One of the more pleasant byproducts of wandering into the business world is that since my older son, Tyler, started taking business classes in high school, we’ve had some intense but exciting conversations about things like equities vs. fixed-income investments, double-entry accounting and the difference between income and revenue.
This summer, Tyler said he had to declare a major and couldn’t decide between finance and economics. Honestly, I don’t know the difference. Tyler explained they have the same course requirements but different approaches. He was more interested in economics but thought finance would be more practical.
“Look,” I said. “Nobody cares what your undergraduate major is. As long as you’re not applying for an accounting job with a degree in underwater basket weaving, employers don’t care what you majored in. They just want you to have a degree.” Of course this was slightly overstated, but when we’ve hired staff for ASCA, I want to know the applicant has a diversity of experience and knowledge and, most importantly, that the person will fit into the culture of ASCA. His or her college degree and major are secondary.

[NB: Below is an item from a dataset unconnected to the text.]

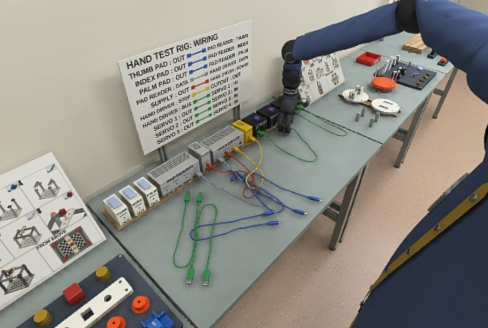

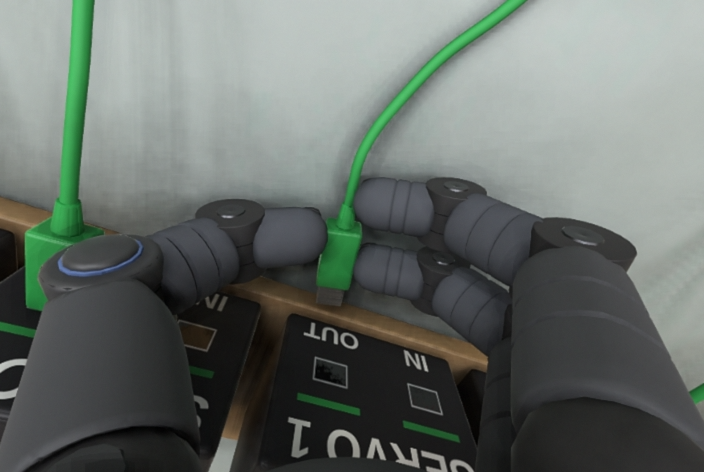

Bill Coplin, director of the undergraduate public affairs program at Syracuse University, agrees. He spoke with numerous representatives of graduate-level professional programs, such as law schools and MBA programs, and most said applicants’ undergraduate degrees were not critical to getting admitted into their programs.
Coplin goes further. In his book, “10 Things Employers Want You to Learn in College,” he estimates course work and degree programs provide college graduates with only 50 percent of the skills they need to be successful in any career. The other 50 percent of skills come from nonacademic activities such as social interactions, internships and job experiences and participation in student organizations.
I believe post-secondary education is important; however, I think students too often fixate on what they study and not what they learn.
This past year, Tyler’s been serving as the treasurer for his fraternity. He said he’s learned more from that experience than from all his business classes in high school. He’s also held some part-time jobs and is applying for an internship in Prague. Tyler decided to major in economics. I’m glad he chose to major in the field he enjoys more, because I know ultimately what he learns in the classroom may not be as important as what he learns in life.
Views expressed are those of the author and do not reflect the endorsement of the Learning First Alliance or any of its members.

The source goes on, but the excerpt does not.